La Redacción
Detrás del pan de muerto —uno de los símbolos más entrañables del Día de Muertos— existe una cadena de valor que involucra a miles de empresas y familias mexicanas, desde agricultores hasta panaderos. Este sector genera más de 530 mil empleos directos y una importante derrama económica nacional, con 54,720 panaderías distribuidas en todo el país.
En el marco de las celebraciones por el Día de Muertos, el Consejo de la Comunicación, en colaboración con la Cámara Nacional de la Industria Panificadora y Similares de México (CANAINPA) y la Panadería Tahona, llevó a cabo la experiencia “¿Sabes qué hay detrás del Pan de Muerto?”, una jornada dedicada a conocer el proceso de elaboración de este tradicional alimento y reconocer la amplia cadena de valor que lo hace posible.
Durante la actividad, los participantes aprendieron cómo se elabora el pan de muerto y descubrieron que detrás de cada pieza hay una red de miles de empleos y empresas mexicanas que participan en su producción: agricultores, transportistas, panaderos y productores artesanales que mantienen viva una de las tradiciones más queridas del país.
“Quisimos conmemorar una de las celebraciones que más nos distingue en el mundo, conociendo el proceso de elaboración y el ciclo de valor del pan de muerto”,
señaló Salvador Villalobos, presidente ejecutivo del Consejo de la Comunicación.
Villalobos destacó que durante estas fechas se impulsa de manera importante a miles de empresas, especialmente Pymes, y por consiguiente a millones de colaboradores. “En esta cadena participan sectores como la floricultura, las panaderías, el turismo, la hotelería, las artesanías, la gastronomía y muchos más”, añadió.
De acuerdo con datos oficiales, la Secretaría de Desarrollo Económico (SEDECO) estimó en 2024 una derrama económica de 13 mil 121 millones de pesos en la Ciudad de México por motivo de la celebración del Día de Muertos.
A su vez, la CANACO CDMX reportó una derrama de 70 millones de pesos derivada de la venta de flor de cempasúchil, beneficiando a más de 4,500 empresas.
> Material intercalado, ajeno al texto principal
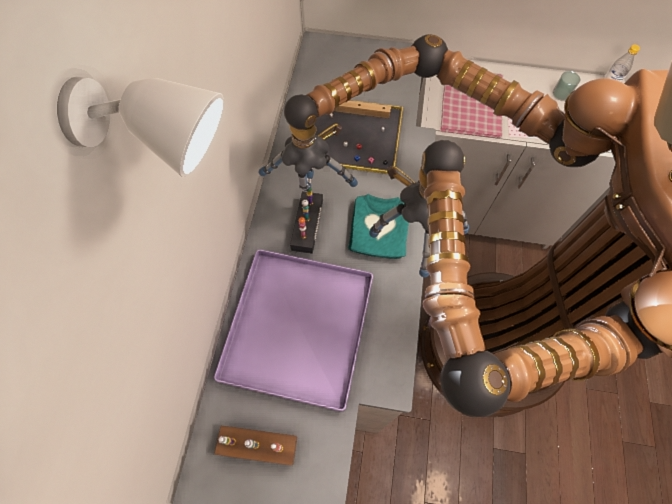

En el sector turístico, los niveles de ocupación superaron el 80% en destinos emblemáticos como Oaxaca, Pátzcuaro y Cancún, y se mantuvieron por arriba del 70% en ciudades como Ciudad de México, Morelia, San Miguel de Allende y Aguascalientes.
Por su parte, Julián Castañón, presidente de la CANAINPA, resaltó la relevancia económica, cultural y social de la industria panificadora mexicana.
“El pan es un alimento básico y profundamente arraigado en la dieta mexicana. Su consumo per cápita es de 36 kilogramos anuales. Del total, el 81% corresponde al pan blanco —como bolillos, teleras y pan de caja—, mientras que el 19% pertenece al pan dulce y la repostería, donde el pan de muerto ocupa un lugar especial”,
señaló Castañón.
La industria panificadora mexicana combina tradición artesanal y tecnología moderna, integrada por más de 54 mil panaderías, en su mayoría micro y pequeñas empresas familiares, que generan más de 530 mil empleos directos y miles de indirectos en todo el país.
Detrás de cada pan de muerto hay historias de esfuerzo, creatividad y pasión por mantener vivas las tradiciones. Más que un alimento, este ícono del Día de Muertos representa el trabajo de miles de familias mexicanas y la unión de distintos sectores que, juntos, fortalecen la economía y la identidad cultural del país.